Evaluation of the failure planes in concrete containing reclaimed asphalt pavement (RAP) aggregates

Abstract

Asphalt cohesion failure is mostly attributed to the lower performance of concrete systems containing reclaimed asphalt pavement (RAP) aggregates. However, there could be other modes of failure depending on several parameters primarily the mineralogy of aggregates, rheology of asphalt binder, asphalt aging intensity, and characteristics of cement-mortar paste; identification of the dominating failure pattern may help in enhancing the potential of RAP for concrete composites. In the present study, the influence of these parameters on the failure mechanism of RAP concrete is studied by understanding the intermolecular interactions through surface-free energy concept and interfacial bond strengths adopting pull-off tensile strength approach; the studied materials are limestone (basic), granite (acidic), and sandstone (slightly acidic to neutral) as parent aggregates, three asphalt binders having viscosities in the range of 800–4800 P with and without aging (short & two stages of long term aging), and four cement-mortar systems with varying characteristics strength between 10 and 40 MPa (M10-M40).
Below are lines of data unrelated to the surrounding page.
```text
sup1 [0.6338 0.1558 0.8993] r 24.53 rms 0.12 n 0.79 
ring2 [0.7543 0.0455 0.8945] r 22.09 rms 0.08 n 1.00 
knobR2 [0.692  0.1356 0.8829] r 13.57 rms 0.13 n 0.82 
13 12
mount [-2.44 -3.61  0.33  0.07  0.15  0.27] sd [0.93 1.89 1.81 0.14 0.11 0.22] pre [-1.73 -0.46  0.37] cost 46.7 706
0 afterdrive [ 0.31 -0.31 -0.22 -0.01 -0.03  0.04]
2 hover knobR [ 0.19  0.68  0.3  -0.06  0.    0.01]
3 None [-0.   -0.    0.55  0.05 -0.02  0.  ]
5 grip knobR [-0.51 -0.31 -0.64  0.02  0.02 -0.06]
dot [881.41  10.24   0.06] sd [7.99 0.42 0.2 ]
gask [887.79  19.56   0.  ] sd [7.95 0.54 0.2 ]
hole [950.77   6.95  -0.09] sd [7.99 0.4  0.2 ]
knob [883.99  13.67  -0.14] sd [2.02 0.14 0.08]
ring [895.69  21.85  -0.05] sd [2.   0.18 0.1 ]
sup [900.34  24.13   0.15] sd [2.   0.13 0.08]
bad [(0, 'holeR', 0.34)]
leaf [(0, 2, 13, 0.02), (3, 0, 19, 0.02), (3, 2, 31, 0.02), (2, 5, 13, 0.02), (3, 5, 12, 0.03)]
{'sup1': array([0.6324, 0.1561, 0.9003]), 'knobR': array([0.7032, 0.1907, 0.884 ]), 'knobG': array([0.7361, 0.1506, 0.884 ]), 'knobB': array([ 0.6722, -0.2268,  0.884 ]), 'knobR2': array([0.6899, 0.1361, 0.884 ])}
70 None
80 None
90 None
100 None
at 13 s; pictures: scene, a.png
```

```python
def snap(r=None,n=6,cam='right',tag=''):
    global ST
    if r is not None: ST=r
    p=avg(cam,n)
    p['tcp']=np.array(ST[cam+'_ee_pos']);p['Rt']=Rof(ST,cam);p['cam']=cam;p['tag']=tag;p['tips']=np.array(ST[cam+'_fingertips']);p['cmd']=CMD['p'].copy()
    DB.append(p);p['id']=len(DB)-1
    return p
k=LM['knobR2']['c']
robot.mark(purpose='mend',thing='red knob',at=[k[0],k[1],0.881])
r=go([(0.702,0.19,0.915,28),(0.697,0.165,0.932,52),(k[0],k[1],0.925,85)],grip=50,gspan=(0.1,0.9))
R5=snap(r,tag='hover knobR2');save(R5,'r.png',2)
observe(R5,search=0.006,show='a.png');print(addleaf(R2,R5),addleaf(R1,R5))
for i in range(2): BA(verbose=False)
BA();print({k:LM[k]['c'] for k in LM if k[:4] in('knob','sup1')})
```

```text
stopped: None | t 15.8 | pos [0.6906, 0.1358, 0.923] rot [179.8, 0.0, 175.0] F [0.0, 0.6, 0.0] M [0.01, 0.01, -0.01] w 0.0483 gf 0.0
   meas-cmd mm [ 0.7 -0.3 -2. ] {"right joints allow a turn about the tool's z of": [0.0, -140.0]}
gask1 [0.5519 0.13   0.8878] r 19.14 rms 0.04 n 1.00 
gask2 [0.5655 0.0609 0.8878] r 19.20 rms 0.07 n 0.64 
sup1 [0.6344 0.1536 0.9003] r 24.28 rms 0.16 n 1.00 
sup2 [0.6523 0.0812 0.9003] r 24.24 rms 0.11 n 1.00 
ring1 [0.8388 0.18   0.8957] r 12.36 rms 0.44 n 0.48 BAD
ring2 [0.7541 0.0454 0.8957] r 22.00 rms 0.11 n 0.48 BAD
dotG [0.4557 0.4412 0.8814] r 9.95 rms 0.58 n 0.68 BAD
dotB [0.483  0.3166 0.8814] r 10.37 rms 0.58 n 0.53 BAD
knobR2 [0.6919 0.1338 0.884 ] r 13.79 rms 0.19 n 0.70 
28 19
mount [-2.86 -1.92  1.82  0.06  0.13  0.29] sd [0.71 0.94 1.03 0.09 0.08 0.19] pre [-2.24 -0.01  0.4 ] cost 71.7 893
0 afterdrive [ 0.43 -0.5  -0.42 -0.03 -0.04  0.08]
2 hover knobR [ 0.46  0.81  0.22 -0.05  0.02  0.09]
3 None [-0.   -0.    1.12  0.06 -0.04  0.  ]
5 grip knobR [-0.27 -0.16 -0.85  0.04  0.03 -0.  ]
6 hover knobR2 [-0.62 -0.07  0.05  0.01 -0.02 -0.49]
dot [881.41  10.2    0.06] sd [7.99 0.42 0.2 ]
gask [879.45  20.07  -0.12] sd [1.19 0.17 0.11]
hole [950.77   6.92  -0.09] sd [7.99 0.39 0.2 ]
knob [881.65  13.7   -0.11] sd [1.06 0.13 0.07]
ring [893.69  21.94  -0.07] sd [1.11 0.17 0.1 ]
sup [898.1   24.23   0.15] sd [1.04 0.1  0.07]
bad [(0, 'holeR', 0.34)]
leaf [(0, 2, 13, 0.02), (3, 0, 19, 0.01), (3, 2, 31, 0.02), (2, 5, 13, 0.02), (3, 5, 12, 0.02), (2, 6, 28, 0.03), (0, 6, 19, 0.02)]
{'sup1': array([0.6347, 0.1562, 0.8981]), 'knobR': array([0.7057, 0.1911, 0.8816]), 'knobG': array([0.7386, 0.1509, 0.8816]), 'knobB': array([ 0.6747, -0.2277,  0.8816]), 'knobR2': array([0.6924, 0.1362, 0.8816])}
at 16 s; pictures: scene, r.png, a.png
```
The results revealed that the failure mechanism in RAP-concrete is a function of all the studied variations. The failure mode associated with RAP-concrete made with granite aggregates was found to be mostly an adhesive failure at the aggregate-asphalt interface. Cohesive failures were dominant in limestone and sandstone aggregates when used for mortar grades ≤ M20, whereas, when the same combinations were used for higher mortar grades, they failed in adhesion mode at the mortar-asphalt interface. Also, the failure mechanism was observed to be dependent on the degree of oxidation of asphalt with aged asphalt mostly exhibiting cohesion failure.